В божественной гармонии лежали перед нами обе бухты, разделенные серыми скалами, волны зеленых холмов, утес у самого края земли и монастырь на его вершине, утопающий в цветущем саду. Белые игрушечные кораблики скользили по недвижной, уходящей вдаль глади, крохотные и одинокие. Узенькая светлая полоска пляжа гребешком впивалась в кромку густой рощи. Крыши прибрежных гостиниц, коробочки вилл, амфитеатр – все поглощало плотное, как шерсть, зеленое пространство. Людей и вовсе не было видно. И лишь корабль Одиссея, могучий и величественный, плыл в сияющем свете.
4
У меня едва не случился приступ синдрома Стендаля. Говорят, что чаще всего он нападает на людей во флоренции, когда изобилие красот пробирает до самых нервных окончаний и переливается через край возможностей человеческого восприятия.
В таком состоянии больной может совершить непредсказуемые поступки: возненавидеть, например, картину и кинуться с кулаками на ее персонажей. Флорентийских экскурсоводов даже учат на специальных курсах, как в таких случаях оказать человеку первую музейную помощь.
На мысе Канони есть все. Здесь одновременно присутствуют Эллада, Византия, Венеция, имперская Британия и современная Европа.
Пальмы, пинии, туя с серебряными шишечками, мирт – это только то, что я знаю по названиям, а еще – покрытые красными, белыми, малиновыми, голубыми цветами невысокие деревья с круглыми кронами, которые в другой стране остались бы в лучшем случае кустиками; кактусы с лепешками, утыканными поверху круглыми пальчиками, как ступни циклопов; розовые персики, зеленые апельсины, лимоны, мелкие, как градины; алая герань в горшках на балконах и вездесущий виноград.
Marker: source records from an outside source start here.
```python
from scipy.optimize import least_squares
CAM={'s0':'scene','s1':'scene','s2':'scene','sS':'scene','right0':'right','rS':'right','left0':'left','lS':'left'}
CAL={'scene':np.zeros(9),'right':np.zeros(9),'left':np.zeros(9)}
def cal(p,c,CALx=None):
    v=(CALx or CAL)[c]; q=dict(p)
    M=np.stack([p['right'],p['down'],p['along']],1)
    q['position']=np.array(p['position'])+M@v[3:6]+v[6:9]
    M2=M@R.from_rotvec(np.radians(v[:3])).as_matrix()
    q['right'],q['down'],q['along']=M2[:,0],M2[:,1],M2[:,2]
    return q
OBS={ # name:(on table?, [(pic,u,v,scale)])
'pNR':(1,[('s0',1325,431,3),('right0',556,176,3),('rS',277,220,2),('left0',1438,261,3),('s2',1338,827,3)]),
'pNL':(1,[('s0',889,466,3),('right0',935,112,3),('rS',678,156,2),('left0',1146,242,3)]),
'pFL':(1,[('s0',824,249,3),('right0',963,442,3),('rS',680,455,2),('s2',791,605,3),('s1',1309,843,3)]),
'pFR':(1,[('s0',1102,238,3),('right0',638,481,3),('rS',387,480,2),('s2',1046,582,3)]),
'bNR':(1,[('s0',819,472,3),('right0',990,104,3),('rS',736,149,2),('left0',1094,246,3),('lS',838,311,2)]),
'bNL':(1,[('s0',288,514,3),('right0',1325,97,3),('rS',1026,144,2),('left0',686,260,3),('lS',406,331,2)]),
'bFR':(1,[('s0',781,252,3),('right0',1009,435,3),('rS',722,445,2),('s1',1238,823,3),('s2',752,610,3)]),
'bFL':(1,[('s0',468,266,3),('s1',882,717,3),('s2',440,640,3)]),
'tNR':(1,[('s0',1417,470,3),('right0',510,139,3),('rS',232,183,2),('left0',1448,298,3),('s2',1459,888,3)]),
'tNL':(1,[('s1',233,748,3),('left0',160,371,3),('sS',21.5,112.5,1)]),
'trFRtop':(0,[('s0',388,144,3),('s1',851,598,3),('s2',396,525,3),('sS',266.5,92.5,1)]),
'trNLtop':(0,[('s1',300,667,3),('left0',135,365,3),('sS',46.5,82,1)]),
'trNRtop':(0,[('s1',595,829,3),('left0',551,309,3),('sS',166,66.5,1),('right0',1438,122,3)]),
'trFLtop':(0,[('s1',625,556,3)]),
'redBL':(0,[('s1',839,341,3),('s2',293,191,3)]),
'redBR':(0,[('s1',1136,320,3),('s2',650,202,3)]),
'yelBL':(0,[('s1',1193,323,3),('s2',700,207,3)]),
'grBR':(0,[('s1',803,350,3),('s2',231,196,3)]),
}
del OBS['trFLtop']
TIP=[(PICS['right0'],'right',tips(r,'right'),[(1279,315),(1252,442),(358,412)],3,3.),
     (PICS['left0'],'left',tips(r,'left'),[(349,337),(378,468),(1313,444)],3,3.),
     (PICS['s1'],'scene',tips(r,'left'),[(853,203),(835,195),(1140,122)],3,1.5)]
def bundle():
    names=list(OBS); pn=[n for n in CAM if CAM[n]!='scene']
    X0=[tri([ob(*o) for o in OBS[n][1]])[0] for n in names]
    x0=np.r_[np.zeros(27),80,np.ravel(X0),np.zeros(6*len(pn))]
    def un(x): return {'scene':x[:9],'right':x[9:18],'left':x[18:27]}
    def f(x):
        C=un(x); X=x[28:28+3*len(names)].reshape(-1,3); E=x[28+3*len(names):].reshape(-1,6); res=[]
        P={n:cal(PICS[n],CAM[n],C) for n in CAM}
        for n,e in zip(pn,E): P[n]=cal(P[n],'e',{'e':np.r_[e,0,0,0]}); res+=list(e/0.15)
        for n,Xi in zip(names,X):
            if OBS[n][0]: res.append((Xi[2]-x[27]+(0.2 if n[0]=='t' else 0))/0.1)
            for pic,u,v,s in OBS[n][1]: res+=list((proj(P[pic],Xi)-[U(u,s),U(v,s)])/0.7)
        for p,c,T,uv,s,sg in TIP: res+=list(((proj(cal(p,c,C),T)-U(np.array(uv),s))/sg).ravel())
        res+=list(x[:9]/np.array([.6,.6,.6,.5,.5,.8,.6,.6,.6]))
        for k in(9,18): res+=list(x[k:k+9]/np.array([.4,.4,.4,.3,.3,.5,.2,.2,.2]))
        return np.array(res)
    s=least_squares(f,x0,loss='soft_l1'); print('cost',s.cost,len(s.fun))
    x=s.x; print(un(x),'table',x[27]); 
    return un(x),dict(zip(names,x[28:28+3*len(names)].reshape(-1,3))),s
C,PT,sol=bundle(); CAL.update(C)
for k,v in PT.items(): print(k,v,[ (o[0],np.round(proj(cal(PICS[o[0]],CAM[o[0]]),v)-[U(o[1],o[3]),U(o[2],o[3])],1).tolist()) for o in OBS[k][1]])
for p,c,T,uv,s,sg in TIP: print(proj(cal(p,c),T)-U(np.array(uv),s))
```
Даже революционный французский гарнизон, который задержался здесь всего лишь на несколько месяцев, успел оставить легкий, изящный рисунок лесенок и балюстрад, взбитых сливок в высоких стаканах и ступеней, сбегающих с террасы по отвесному обрыву к набережной. И пушку, давшую название мысу, – Канони.
Зачем понадобилось приплетать сюда еще и историю с Одиссеем и выдавать мышиный остров с миниатюрным византийским монастырем за очередной окаменевший корабль? Разве нарочно, чтобы подчеркнуть, что именно здесь, у выхода в Ионическое море, стояла когда-то античная гавань. Залив, сама его поверхность, которая простирается во всей своей голубизне от обзорной площадки до лиловой линии горизонта, полны чудес. Узкий мост, ведущий на небольшой, заставленный гостиницами остров, отделяет от моря соленое озеро Халкиопулу.
Когда-то здесь неугомонный Джерри Даррелл наблюдал за перелетными птицами и кормил пеликанов.